Friday, August 4, 2017

Our Agenda is Justice 

 David Phillips Hansen

       Our agenda is justice. When the political, economic, and spiritual life of the nation moves toward justice there is joy in the land and the whole body politic is healthier. But today we are confronted by a system of growing inequality and naked injustice. Wealth and power are increasing concentrated in the hands of fewer and fewer people and corporations. Oppression and exploitation act with impunity. There is work to be done.
        At the moment the future is unclear. Will we become a kleptocracy, as many fear, or a democracy? Will we have a government of the wealthy, for the wealthy, by the wealthy? Or, will we be able to defend, preserve and protect a government of the people, for the people, by the people? The answer to these questions may come sooner than we expect. Government and legislative leaders across the land are telling us that children do not need quality public education, health care is not a right but a privilege, and national parks and monuments are not a treasure to preserve but an economic resource to exploit.

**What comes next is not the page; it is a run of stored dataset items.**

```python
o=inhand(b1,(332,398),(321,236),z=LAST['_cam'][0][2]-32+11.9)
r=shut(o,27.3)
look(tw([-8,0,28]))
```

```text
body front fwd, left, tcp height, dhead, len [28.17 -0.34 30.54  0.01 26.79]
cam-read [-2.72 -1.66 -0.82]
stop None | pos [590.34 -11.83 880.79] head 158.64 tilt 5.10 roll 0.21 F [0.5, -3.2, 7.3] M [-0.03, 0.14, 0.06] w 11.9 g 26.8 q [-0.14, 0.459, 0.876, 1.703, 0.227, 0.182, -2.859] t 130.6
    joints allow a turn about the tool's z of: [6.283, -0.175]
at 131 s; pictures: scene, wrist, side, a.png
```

We are being asked to believe that people are expendable and the earth is a commodity. 
        But in town hall meetings, congregational gatherings and union halls people are standing up and fighting back. Movements like Black Lives Matter and Resist have taken to the streets and to capital steps. People's courage and commitment is breathtaking. Each of these struggles is necessary. Each is important. What is missing is adequate theological analysis. Our theology is not as helpful as it could be. We need a more adequate understanding of our history. We still want to believe that the United States is "the land of the free and the home of the brave." We want to sing, "My country tis of thee, sweet land of liberty. . . .Long may our land be bright with freedom's holy light."

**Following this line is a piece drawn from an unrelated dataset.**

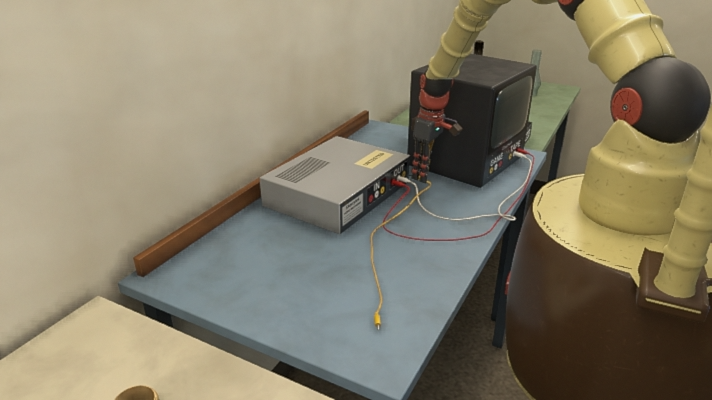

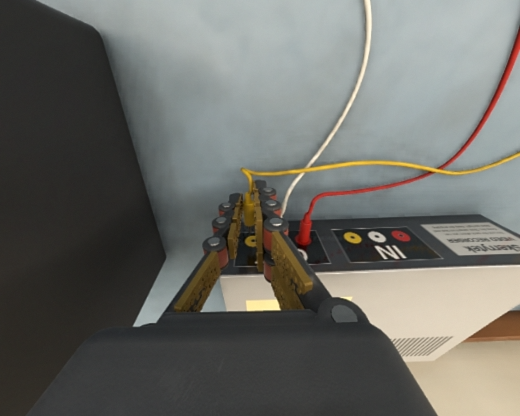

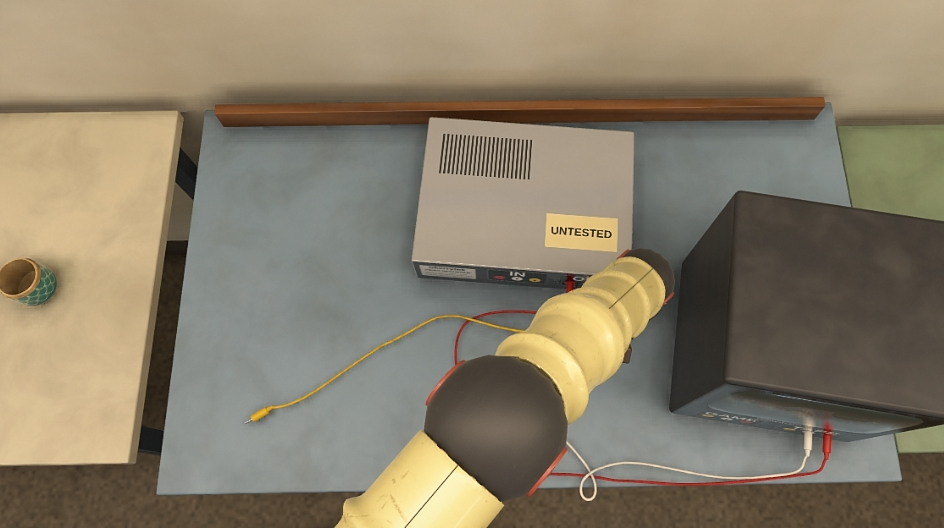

       We have yet to grapple with the darker side of our nation's history. We cherish the words of the Declaration of Independence: "We hold these truths to be self-evident, that all men [sic] are created equal, and that they are endowed by their Creator with certain inalienable rights, that among these are Life, Liberty, and the Pursuit of Happiness." These are powerful words that cause emperors to quake and empires to crumble. But we have forgotten that this same document, the Declaration of Independence, labels American Indians "merciless savages," and it goes on to say that their "known rule of warfare is an undistinguished destruction of all ages, sexes, and conditions." We want to forget that many of the men who signed the Declaration of Independence also bought and sold human beings in the slave market. 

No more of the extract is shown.